Lunes de agosto en un pueblo de
la meseta. El cielo despejado, los caminos polvorientos. En la cuadra relincha
el mulo, inquieto. Se arrellana en el ambiente el sopor de un día caluroso.
Como no lleva la cuenta, nadie sabe que puede dar a luz aquel día. Ni siquiera
ella, Celedonia. Rompe aguas y tras una voz, la mayor de las hijas sale de la
casa a toda prisa en busca de la mujer que hace las veces de comadrona. El
nombre de la niña que se apresura es Concepción, pero todos la llaman Conce. Veo
la puerta por donde sale, vestida aún con una bata de andar por casa y
zapatillas de esparto. Es una puerta de dos hojas. La superior, siempre
abierta. Por ella se asoma quien quiera algo de los habitantes y vocea sus
nombres. La inferior, solo atrancada. Por la gatera entran y salen los animales
de la casa. Conce tiene los ojos claros y el pelo también clarea. Va corriendo
que se la llevan los diablos. Que no sea por ella. La calle traza un
semicírculo. Acompaña la curvatura de la antigua muralla, en un extremo de la
población.

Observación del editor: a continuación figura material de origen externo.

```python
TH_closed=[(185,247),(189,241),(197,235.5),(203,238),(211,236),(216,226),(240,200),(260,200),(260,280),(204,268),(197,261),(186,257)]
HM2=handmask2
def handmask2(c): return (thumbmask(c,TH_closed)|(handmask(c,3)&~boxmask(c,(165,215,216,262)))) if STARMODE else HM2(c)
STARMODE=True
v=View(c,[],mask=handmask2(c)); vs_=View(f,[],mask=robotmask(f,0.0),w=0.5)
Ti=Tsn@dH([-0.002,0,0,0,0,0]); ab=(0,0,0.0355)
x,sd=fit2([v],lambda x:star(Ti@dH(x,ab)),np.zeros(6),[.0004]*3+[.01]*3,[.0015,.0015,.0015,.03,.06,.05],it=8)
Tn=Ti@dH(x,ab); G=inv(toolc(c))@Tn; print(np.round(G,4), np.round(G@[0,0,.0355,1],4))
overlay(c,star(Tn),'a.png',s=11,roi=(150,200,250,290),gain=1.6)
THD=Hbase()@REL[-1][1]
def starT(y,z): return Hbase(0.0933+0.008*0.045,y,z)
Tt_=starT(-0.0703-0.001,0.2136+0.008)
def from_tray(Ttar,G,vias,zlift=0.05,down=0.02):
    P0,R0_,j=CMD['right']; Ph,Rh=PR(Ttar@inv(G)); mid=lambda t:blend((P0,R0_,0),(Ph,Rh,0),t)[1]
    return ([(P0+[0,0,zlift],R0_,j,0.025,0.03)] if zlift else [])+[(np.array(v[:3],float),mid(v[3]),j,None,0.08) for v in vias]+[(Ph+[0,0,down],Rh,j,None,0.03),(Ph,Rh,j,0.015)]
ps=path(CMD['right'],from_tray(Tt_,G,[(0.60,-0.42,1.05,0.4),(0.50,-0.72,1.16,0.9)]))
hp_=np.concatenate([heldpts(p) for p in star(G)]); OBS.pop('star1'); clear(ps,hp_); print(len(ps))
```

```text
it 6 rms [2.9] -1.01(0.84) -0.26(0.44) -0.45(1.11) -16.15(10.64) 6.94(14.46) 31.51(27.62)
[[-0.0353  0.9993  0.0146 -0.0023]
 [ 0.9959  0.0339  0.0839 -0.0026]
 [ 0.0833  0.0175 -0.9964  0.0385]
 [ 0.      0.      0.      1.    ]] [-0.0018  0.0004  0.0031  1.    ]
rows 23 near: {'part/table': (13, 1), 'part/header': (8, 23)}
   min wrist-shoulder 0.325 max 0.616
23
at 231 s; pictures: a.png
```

La pared que cierra el patio de la casa es parte de este muro. Tiene
la anchura de un carro pequeño. La leyenda repite que la Reina se paseaba al
anochecer por toda la muralla. Cuando, años más tarde, juegue de niño en ese
patio también la habré visto, en mis fantasmagorías, pasar. Cuando tuve edad de
plantearme qué reina era aquella Reina, ya no paraba en casa. Al otro lado
quedan las eras y los senderos que conducen a las tierras. Una vecina ha
entrado. Pone de inmediato, sin que nadie se lo pida, agua a hervir en un
caldero grande. Va a ser el cuarto parto de la madre, Celedonia, que ya no es
joven, ha cumplido treinta años, pero solo será el tercer hijo vivo, porque el
segundo, un varón, murió pronto. Le preceden dos niñas. Clemente, el padre,
sabe que le toca, por fin, el niño que tanto anhela. Los campos necesitan
manos. Lo repite a todas horas, como para tratar de sobornar al destino. Un
llanto rompe la calma de la tarde. Le sigue un grito, ¡es una niña!
La
hoja inferior de la puerta se queda sin atrancar tras la fuerza del portazo con
el que Clemente se despide de la noticia que acaba de recibir. Para qué querrá
él otra niña, si ya tiene dos y con una que cuide la casa le basta. La casa
tiene una planta. Abajo, el zaguán, la cocina, las cuadras y el patio; arriba,
las habitaciones. Una grande, con dos alcobas, con ventana a la calle, y dos cuartos
menores detrás, abiertos al patio. En la casa de enfrente viven los padres de
la parturienta, aún con una hija adolescente, hermana de Celedonia. La recién
nacida está ahora en las manos de la abuela. La madre debería permanecer en
cama, pero está en la cocina, dirigiendo las tareas del día. El cura les ha
dicho que su chica ha nacido en la festividad de San Bartolomé. Bartolomea es
un nombre que no acaba de gustarles, pero será lo que monseñor diga. Al día
siguiente pasa de nuevo por la calle que recorre la antigua muralla. Ya se ha
estudiado el santoral. El 24 de agosto es también el día de Santa Áurea de
Ostia, mártir italiana del siglo III. No es una santa con tradición, pero Áurea
suena mejor para una niña. Bartolomé era muy buen nombre, musita Clemente,
todavía dándole vueltas al designio del nacimiento. Estos curas, dice para sí,
nunca cumplen.
Aún
faltan treinta años para que me toque nacer a mí, y, sin embargo, creo que la
del 24 de agosto de 1930 es una fecha decisiva para que mi existencia se
consolidara en un presente. Por eso la recuerdo.